Dieci anni fa ci lasciava Miriam Mafai, donna straordinaria che è stata di ispirazione a tante e tanti di noi, e che dobbiamo in ogni modo possibile ricordare e far conoscere anche ai e alle più giovani.

Ho molto apprezzato, in questo senso, la scelta del sindaco Gualtieri e di Roma Capitale di dedicare a Miriam un viale di Villa Pamphili, con una scelta di toponomastica grazie alla quale un’esperienza di memoria diventa perenne quotidianità.
La toponomastica svolge una funzione simbolica molto importante, ed è uno dei terreni su cui si declina la battaglia per la parità di genere - ne sarebbe convinta Miriam per prima.

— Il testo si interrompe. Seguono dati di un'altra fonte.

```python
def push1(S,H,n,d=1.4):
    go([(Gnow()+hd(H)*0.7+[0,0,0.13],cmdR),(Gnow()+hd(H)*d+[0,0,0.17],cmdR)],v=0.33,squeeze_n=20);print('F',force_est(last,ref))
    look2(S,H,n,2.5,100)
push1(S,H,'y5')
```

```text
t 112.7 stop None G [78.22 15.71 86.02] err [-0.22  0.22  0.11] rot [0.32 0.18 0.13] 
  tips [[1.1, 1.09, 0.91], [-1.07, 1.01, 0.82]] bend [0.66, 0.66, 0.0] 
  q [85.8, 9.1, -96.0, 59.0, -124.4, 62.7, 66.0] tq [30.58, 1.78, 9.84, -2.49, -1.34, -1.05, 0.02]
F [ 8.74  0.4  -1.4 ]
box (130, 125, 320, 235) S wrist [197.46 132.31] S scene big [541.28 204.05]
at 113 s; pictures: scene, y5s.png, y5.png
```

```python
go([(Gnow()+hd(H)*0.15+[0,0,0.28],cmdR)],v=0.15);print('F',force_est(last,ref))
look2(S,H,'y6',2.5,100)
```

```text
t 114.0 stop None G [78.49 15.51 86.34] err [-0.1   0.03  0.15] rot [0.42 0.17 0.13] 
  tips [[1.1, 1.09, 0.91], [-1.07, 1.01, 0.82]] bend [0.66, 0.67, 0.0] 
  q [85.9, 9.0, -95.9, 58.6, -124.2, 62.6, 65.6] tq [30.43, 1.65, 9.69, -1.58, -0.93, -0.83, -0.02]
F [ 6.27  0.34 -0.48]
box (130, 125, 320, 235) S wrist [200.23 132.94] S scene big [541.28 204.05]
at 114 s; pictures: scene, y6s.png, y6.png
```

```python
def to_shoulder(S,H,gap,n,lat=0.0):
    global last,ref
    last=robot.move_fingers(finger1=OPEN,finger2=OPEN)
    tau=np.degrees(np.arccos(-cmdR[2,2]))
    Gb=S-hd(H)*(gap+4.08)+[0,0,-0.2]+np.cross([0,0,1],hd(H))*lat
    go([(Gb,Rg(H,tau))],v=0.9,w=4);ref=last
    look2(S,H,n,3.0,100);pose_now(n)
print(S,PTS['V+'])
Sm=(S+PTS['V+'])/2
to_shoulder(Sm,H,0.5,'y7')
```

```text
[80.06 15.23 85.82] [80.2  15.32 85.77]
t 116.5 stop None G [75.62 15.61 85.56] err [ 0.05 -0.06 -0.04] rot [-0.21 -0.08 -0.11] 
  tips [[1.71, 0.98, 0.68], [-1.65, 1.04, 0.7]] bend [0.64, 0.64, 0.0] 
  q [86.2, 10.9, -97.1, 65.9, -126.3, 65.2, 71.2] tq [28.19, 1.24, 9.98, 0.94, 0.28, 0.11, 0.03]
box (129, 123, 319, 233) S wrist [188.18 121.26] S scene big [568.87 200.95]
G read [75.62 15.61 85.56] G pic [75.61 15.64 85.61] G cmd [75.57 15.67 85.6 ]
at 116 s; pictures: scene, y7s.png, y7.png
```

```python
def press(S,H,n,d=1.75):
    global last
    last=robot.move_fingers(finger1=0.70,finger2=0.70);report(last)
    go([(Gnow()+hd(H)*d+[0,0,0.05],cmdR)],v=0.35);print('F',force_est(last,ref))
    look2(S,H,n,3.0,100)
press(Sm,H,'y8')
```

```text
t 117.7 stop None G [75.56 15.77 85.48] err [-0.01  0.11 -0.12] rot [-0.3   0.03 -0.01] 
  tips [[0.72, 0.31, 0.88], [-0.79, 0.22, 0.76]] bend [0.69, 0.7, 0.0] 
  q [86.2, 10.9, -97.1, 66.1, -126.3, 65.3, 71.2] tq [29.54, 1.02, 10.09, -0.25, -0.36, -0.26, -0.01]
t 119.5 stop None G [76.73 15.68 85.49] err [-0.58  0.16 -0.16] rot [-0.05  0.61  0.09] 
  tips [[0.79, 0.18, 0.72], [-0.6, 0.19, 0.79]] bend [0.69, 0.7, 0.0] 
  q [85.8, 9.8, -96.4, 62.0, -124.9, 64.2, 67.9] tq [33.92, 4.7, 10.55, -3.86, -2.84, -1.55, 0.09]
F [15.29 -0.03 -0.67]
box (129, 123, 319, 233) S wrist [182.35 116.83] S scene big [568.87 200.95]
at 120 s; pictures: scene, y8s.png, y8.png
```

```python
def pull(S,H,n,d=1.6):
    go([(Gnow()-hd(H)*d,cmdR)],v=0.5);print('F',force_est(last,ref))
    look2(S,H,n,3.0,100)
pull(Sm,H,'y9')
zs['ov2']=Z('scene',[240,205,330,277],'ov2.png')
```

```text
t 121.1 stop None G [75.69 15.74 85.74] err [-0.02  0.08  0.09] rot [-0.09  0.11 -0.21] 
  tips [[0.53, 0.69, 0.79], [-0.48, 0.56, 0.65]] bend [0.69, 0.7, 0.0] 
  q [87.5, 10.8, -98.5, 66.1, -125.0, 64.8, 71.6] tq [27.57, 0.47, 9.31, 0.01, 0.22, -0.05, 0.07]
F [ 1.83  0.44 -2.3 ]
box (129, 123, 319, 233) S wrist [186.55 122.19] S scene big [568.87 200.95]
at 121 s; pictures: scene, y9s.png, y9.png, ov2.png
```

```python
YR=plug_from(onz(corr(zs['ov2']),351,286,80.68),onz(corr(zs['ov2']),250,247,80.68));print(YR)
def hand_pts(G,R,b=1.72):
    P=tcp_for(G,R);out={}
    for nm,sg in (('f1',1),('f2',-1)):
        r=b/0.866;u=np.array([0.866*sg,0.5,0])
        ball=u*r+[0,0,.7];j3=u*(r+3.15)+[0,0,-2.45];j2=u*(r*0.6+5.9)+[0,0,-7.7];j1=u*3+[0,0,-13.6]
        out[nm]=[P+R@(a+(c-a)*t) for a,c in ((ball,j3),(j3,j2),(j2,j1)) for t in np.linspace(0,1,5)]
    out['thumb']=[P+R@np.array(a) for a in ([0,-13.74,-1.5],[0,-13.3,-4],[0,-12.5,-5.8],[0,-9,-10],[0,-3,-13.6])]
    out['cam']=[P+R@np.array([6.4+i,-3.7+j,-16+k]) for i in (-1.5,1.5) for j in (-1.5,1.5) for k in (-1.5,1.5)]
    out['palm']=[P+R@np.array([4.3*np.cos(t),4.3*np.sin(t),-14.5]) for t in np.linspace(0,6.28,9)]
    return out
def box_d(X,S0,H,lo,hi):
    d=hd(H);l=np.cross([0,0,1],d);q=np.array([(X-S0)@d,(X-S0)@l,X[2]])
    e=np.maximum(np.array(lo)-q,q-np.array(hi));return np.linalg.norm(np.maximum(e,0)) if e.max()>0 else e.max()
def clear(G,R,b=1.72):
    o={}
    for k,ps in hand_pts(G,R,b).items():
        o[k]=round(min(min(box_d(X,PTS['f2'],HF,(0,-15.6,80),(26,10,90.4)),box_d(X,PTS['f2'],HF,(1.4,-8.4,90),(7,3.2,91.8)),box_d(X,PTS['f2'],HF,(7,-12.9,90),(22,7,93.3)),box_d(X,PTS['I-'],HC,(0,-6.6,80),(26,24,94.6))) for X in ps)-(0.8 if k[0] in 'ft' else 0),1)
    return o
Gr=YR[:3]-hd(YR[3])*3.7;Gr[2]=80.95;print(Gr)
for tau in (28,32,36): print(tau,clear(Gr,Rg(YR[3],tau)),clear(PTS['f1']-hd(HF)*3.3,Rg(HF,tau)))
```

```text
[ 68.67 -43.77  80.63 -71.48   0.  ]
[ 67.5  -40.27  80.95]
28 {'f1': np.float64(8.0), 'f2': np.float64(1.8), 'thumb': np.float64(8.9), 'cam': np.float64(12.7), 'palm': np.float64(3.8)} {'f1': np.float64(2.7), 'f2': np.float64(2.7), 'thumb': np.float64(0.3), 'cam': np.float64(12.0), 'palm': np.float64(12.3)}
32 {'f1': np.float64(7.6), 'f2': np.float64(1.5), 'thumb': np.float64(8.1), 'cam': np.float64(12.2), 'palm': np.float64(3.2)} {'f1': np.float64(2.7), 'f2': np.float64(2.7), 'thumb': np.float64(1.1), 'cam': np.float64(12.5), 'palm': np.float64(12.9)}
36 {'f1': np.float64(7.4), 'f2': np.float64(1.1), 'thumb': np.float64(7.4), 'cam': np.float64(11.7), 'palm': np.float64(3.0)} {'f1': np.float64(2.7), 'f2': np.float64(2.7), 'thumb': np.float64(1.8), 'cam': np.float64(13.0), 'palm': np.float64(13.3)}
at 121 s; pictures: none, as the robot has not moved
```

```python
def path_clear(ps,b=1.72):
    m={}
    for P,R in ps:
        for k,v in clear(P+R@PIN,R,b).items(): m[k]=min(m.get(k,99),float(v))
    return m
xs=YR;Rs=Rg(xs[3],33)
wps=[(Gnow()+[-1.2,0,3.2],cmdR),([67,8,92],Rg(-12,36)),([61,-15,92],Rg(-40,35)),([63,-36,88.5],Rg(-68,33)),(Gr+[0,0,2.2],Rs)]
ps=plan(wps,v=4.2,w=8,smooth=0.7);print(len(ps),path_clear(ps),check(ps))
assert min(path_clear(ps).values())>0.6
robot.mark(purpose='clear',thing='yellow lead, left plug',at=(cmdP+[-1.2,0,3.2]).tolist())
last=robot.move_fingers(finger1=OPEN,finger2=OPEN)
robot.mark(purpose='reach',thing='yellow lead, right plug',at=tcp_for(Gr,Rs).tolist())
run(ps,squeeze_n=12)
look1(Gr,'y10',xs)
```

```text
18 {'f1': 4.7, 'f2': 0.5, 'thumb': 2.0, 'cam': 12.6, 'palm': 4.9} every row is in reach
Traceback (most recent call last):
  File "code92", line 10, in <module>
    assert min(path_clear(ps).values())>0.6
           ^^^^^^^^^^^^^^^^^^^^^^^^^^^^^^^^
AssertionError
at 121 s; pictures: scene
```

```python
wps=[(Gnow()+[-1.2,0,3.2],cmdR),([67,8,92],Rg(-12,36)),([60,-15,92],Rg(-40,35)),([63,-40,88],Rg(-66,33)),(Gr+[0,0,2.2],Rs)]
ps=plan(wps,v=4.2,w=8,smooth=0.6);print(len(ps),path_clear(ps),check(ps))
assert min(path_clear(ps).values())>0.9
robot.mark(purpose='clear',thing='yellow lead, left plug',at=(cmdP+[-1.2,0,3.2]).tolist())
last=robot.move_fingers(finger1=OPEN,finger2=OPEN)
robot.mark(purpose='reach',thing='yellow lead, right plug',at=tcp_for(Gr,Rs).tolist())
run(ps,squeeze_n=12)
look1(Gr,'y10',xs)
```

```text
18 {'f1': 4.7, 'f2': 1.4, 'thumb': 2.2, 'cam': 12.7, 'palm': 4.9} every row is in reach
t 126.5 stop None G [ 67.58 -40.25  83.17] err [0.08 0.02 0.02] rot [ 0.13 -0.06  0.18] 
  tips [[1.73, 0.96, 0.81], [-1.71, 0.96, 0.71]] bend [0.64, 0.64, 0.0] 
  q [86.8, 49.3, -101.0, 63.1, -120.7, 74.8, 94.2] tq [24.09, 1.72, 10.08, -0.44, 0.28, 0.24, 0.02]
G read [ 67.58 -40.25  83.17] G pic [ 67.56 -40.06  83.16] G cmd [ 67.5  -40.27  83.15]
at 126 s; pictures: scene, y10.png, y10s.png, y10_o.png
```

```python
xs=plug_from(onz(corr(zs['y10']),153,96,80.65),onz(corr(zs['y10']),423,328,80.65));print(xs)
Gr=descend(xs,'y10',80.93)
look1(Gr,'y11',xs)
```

È una questione di riconoscimento: ricordare in modo adeguato donne che hanno lasciato il segno significa fare esercizio culturale di giustizia. Riconoscere l'altro, l'altra, il ruolo e il valore di ogni persona, è inoltre un passo necessario per riconoscere se stessi, la propria identità. Una collettività capace di riconoscere le singole esistenze femminili che hanno contribuito a farla crescere è capace allora di riconoscere meglio se stessa e di essere perciò all'altezza di ogni sfida e ogni cambiamento.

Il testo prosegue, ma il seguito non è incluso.